The three breakdowns are one problem wearing three costumes. AI agents generate insecure code because they can't see the whole codebase. Detection coverage can't be proven because no one can see the entire codebase. Remediation takes weeks because nothing can act on the whole codebase. We've written about what it means in practice to fix the underlying problem in our application security posture explainer. For a deeper, vendor-neutral look at cross-repo security visibility, read The codebase visibility and security framework.
FAQ
What is vulnerability remediation?
Vulnerability remediation is the process of permanently eliminating identified security flaws by patching, upgrading dependencies, changing code, or removing vulnerable components, and then verifying the fix. It differs from mitigation, which reduces exploitability through compensating controls without removing the underlying flaw.
What is the difference between vulnerability remediation and mitigation?
Remediation removes the root cause: the vulnerable code or component is gone after the fix. Mitigation blocks the exploit path while the flaw remains present, using controls such as WAF rules or network isolation. Mitigation buys time; remediation ends the exposure. Mature programs use both, in that order of preference.
How do you automate vulnerability remediation?
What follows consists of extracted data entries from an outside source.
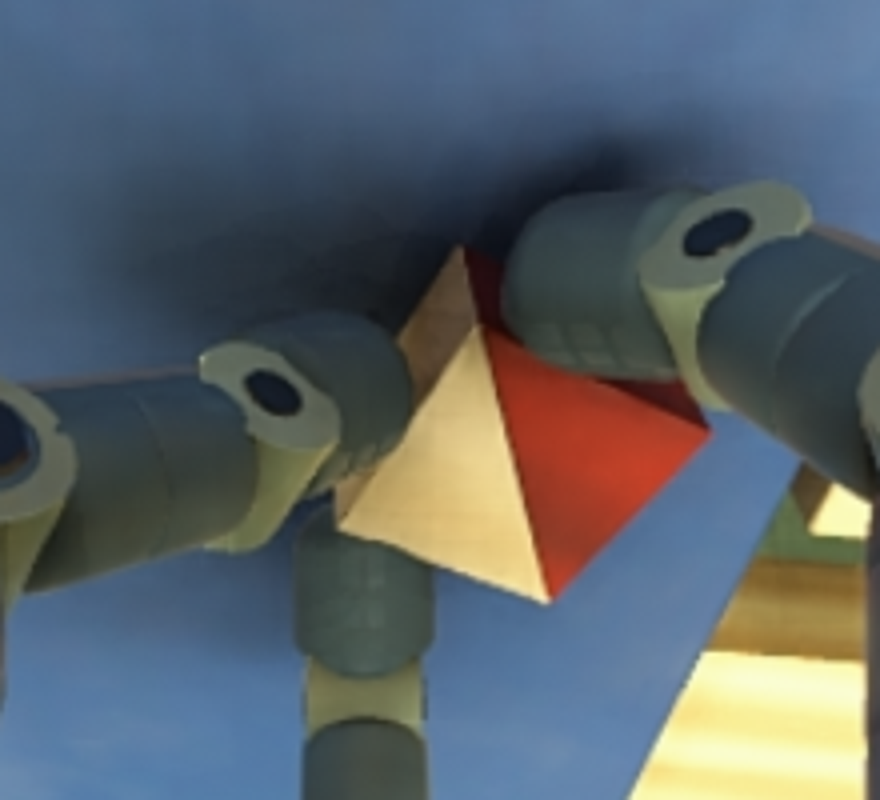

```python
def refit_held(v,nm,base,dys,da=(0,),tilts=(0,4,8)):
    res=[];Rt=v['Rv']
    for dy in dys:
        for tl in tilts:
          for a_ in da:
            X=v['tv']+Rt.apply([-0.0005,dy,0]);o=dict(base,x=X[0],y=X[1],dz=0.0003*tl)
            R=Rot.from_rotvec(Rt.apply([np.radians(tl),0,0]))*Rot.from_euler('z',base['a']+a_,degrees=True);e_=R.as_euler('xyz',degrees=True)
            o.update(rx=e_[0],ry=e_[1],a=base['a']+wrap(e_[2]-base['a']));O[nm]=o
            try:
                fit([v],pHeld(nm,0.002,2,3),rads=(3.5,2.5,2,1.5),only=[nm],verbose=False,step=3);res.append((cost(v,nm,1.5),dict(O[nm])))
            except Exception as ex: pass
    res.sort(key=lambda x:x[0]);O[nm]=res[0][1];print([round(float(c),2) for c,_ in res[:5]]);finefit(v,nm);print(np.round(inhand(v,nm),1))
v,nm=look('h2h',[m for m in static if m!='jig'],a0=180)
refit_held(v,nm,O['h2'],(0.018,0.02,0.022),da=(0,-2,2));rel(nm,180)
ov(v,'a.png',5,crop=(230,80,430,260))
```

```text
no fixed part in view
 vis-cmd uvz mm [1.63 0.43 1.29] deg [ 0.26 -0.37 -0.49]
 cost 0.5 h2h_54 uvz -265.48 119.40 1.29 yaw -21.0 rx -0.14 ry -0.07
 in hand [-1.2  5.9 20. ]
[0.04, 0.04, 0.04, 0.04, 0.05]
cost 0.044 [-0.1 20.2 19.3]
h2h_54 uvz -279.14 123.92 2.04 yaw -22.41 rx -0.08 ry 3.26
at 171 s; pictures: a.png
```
Start with a complete, queryable index of every repository so affected code can be located exhaustively. Generate the fix once, then apply it as tracked pull requests across all affected repos from a single workflow, with central monitoring of merge status. Re-run the original query to verify zero remaining instances.
What does CISA BOD 26-04 require?
BOD 26-04, issued June 10, 2026, requires federal agencies to remediate vulnerabilities on risk-based timelines: as quickly as three days (plus forensic triage) for flaws that are publicly exposed, known to be exploited, automatable, and high-impact. Agencies must implement the new processes by December 7, 2026. It supersedes BOD 19-02 and BOD 22-01.